Runtime Fabric vs. DIY

For those who are not familiar, Runtime Fabric is an appliance version of Mule Runtime that uses Kubernetes for orchestration. When we compared it to our standalone deployment, we noted the following differences:

  • Runtime Fabric had access to Secret Manager
  • Runtime Fabric offered automated vertical and horizontal scaling
  • Runtime Fabric offered log management
  • Each application deployment for Runtime Fabric costs at least .07 vCores

vCore Economics: The Cost of DIY MuleSoft Deployment

Source: https://xkcd.com/905/

 

I like to consider myself a DIY person. I have quite a few once-used woodworking tools and Ikea spare parts to prove it. This, along with MuleSoft and other more impressive skills, gives me a unique perspective on the bullet points above.

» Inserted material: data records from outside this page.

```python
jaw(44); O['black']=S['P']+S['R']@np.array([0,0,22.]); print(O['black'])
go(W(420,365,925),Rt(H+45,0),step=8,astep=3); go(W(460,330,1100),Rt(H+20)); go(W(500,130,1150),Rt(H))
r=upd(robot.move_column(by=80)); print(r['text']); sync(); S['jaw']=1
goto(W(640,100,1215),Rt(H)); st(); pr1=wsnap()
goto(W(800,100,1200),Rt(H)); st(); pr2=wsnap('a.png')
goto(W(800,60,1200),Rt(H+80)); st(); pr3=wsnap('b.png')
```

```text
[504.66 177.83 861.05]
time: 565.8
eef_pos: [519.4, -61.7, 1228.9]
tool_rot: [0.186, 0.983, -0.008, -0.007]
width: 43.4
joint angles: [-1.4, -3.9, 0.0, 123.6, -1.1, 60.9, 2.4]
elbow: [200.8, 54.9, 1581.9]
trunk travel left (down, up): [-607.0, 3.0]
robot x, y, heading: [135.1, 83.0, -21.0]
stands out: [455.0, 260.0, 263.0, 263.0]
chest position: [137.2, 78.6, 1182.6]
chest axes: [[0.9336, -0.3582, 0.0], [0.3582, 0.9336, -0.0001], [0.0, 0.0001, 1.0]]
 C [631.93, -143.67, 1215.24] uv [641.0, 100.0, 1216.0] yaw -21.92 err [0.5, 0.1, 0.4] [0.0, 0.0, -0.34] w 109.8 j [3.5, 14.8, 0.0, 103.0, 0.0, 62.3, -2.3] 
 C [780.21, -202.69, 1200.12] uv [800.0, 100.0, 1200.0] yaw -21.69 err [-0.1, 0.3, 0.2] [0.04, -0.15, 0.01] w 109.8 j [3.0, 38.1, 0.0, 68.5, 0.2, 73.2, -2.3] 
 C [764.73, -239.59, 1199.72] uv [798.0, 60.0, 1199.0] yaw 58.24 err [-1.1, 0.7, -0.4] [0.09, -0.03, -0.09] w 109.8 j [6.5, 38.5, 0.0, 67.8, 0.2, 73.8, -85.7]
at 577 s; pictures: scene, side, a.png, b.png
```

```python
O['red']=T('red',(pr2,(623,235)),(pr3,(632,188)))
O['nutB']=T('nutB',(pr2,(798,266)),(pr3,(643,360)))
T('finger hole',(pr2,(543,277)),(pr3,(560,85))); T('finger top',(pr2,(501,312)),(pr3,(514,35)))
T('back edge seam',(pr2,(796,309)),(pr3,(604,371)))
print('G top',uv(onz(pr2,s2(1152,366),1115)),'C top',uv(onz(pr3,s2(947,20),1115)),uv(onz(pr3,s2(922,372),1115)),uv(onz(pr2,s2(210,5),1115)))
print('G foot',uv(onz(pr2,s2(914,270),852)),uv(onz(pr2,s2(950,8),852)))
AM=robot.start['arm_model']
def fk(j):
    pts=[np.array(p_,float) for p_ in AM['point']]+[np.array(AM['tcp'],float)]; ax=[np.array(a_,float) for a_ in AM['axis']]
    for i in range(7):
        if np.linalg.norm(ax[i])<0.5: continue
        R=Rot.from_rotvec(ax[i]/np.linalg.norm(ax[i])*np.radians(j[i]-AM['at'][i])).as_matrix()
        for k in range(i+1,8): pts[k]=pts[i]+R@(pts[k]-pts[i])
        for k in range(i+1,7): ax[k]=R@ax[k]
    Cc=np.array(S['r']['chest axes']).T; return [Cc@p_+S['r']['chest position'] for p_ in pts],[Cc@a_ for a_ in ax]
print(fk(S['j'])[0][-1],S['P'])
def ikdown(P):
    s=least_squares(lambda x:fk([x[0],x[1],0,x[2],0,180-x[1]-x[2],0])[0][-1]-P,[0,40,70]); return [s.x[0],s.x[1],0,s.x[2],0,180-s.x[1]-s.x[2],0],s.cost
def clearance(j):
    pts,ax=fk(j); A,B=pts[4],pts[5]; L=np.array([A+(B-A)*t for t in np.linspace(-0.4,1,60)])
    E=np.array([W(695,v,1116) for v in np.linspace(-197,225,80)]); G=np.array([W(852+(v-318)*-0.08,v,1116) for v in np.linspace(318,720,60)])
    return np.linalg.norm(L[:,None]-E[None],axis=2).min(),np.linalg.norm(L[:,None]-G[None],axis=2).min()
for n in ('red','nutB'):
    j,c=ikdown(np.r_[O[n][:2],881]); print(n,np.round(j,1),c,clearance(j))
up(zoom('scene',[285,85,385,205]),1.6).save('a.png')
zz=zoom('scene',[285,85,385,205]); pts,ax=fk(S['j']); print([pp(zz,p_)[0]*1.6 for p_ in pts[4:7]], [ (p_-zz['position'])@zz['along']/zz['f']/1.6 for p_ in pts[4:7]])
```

  • Secret Manager: We had HashiCorp Vault at our disposal so this was not a must-have feature
  • Automated scaling: Our traffic volume was consistent and did not need automated scaling
  • Log management: We had Splunk at our disposal and the “bring your own logging” mandate for standalone deployment was not a showstopper 
  • Minimum of .07 vCore for each app deployment: This was a dealbreaker. We had close to 40 apps deployed in a standalone cluster with 2 vCores on each server; 2 vCore divided by .07 

 

The graph below show resources used by 46 applications on a standalone, 8GB JVM on 2 vCore VM. Other than occasional CPU spikes during deployments and re-deployments, the standalone deployments were quite stable. 

vCore Economics: The Cost of DIY MuleSoft Deployment 5

Development instance of standalone Mule Runtime 4.2.0

 

The production resources below are even more encouraging as the app deployments are few and far between. 

vCore Economics: The Cost of DIY MuleSoft Deployment 1

Production instance of standalone Mule Runtime 4.2.0

What did it cost?

We were so focused on the cost savings for each app deployment that we overlooked the number of hours spent adding DIY features. Here is a look at some of the DIY features created for standalone deployments:

  • Log management for system, application, and VM logs using Splunk
  • Localized secret management and a custom mutual SSL security policy
  • Custom upgrade/downgrade procedures and other maintenance guidelines
  • Custom Powershell/Bash scripts to manage VM/JVM resources

 

Verdict: Runtime Fabric vs. DIY

Hindsight is 20/20. We spent so much time developing the features above that the C4E team did not have enough capacity to focus on application features and platform evangelization. Given the size of our C4E team, I think it would have made more sense to go with Runtime Fabric instead of sticking with the standalone. However, if we’d had capable sys admins and DevOps engineers, the “Naked Mule” choice would have been just fine.